Aku mendongak. Radar tertawa lepas. Aku tak lagi menemukan riak amarah di sana. Radar menghapus air mataku, mengacak-acak rambutku yang lembab akibat hujan yang turun renyai-renyai, ia menowel hidungku,
Mendadak aku bersyukur tak terkira, aku tidak pernah menyesali kepergianku ke Kendari.
“Pulang yuk, aku membebaskanmu dari penculikan sehari.” Radar bangkit duluan. Aku mendengar hembusan napas lega dari mulutnya. Ia berjalan menjauh. Aku berlari mendahuluinya menuju halte bus terdekat. Untuk yang pertama kalinya aku menikmati gemuruh panggung jalanan yang semakin larut semakin ramai saja. Apapun yang sedang dan telah terjadi malam ini, aku benar-benar merasa hatiku ringan seperti kapas.
=oOo=
Bandara pukul 3 sore. Aku merasa leherku pegal setengah lelah gara-gara keseringan celingak-celinguk. Sesering aku memutar kepalaku kanan-kiri, sesering itu pula aku menelan gumpalan kekecewaan. Apakah anak itu bersungguh-sungguh tega tidak mengantar kepergianku? Radar tidak menunjukkan gelagat kehadirannya.
“Pesawatnya bentar lagi take off, Nala.” Om Prio mengingatkanku. Dan dengan hati berat aku mengekori langkah Om Prio. Kamu kemana, Radar?
Aku membuang pandanganku keluar sebelum pesawat lepas landas. Membuat semacam salam perpisahan dengan kota ini. Aku ingin kembali kelak, ada yang belum kutuntaskan.
Ponsel di saku jaketku bergetar. Omo! Aku lupa menonaktifkannya. Sms dari Radar. Anak itu…. kurang ajar!
Seorang pramugari cantik menegurku dan menyuruhku mematikan ponselku. Aku mingkem. Menurut. Lega. Om Prio tertawa kecil melihatku. Aku memilih duduk rileks sembari mengatupkan kelopak mataku, membaca ulang isi pesan singkat Radar barusan.
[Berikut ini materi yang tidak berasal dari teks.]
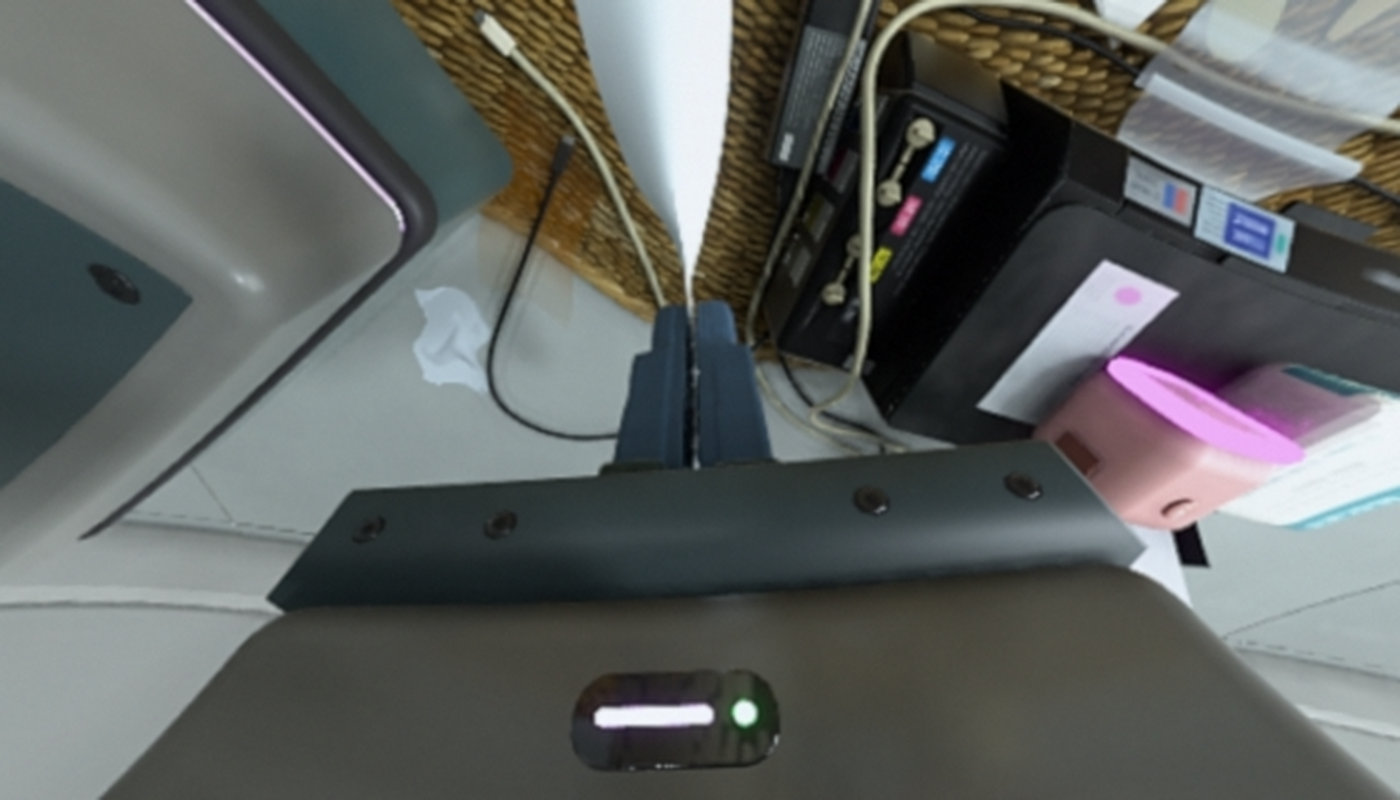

Kalo udah nyampe di Kendari, segera cek E-mail yee…
Cuma itu. Tega.
=oOo=
Assalamu alaikum. Alhamdulillah, aku sepenuhnya percaya kamu tiba dengan selamat di Bumi Anoa, benar kan tebakanku? Jangan mencoba memaafkan diriku yang tidak mengantarmu ke bandara, aku tahu kamu kesal, marah, kecewa dan… kamu yang tahu apa yang kamu rasakan jadi aku cuma berpesan teruslah marah padaku hingga kita bertemu kembali entah kapan itu terjadi supaya kita punya sesuatu yang bisa dijadikan bahan pertengkaran tidak penting seperti yang sudah sering terjadi sebelumnya (ah, aku bahkan sudah dibebani berton-ton rindu sebelum langkahmu sempurna menjejak tanah Sulawesi).
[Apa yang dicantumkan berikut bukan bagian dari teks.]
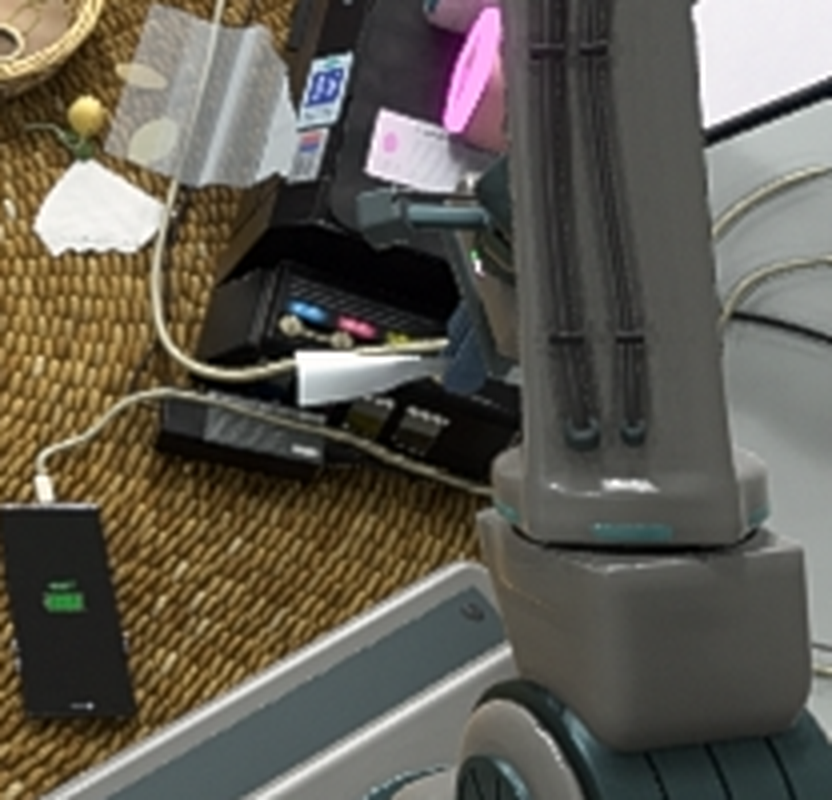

Kamu ingin tahu mengapa aku tidak muncul di bandara? Sebuah kejutan untukmu, aku sebenarnya datang. Mengantarmu sampai pesawatmu lepas landas. Aku ada di sana. Melihatmu dari jauh. Kamu pasti sudah tahu alasannya hingga aku bersikap seperti itu. kamu lebih tahu dari siapapun. Aku tidak akan membiarkanmu melihatku menangis di depan batang hidungmu! Aku ini laki-laki.
Oke. Sekarang kita ke point utama isi e-mail ini. Aku dan kamu, seberat apapun masalah yang sudah lewat waktu akan tetap menuliskan kisah kita sebagai sahabat satu sama lain. Tentang perasaanku, aku bisa menanganinya. Kamu hanya perlu percaya padaku. ingat, aku ini laki-laki. Jadi, aku memohon dengan sangat jadilah Veitnala Hanum, sahabatku nomor satu seluruh dunia! lanjutkan hidupmu, jangan berhenti di titik yang belum seharusnya kamu berhenti. Aku selalu percaya Tuhan menciptakan koma di kehidupan kita dalam wujud kesulitan, kebahagiaan, luka, duka, perih. Dan pada koma itulah kita menemukan jalan baru untuk kelanjutan hidup seterusnya. Karena kita hanya perlu menghadapinya. Maafkan segala lukamu, karena hidup itu jalan ke depan bukan mundur ke belakang. Aku tegaskan, perasaanku terhadapmu bukan masalah yang bisa seenak jidat menggusur kebersamaan kita sebelumnya dan yang akan datang.
P.s : * Anggap saja aku sedang kena virus aneh hingga sanggup berbuat sok tua/tau kali ini
* Sejujurnya, aku menangis saat melepasmu. Aku masih menangis. Toh aku (masih) tetap laki-laki! :)
=oOo=
Aku menyusut air mataku. Hidup itu jalan ke depan buka mundur ke belakang. Tuhan Yang Maha Baik, terimakasih untuk semua yang terjadi. Aku merasa plong. Napasku lancar. Lega. Kecuali yang satu itu, kangen Radar.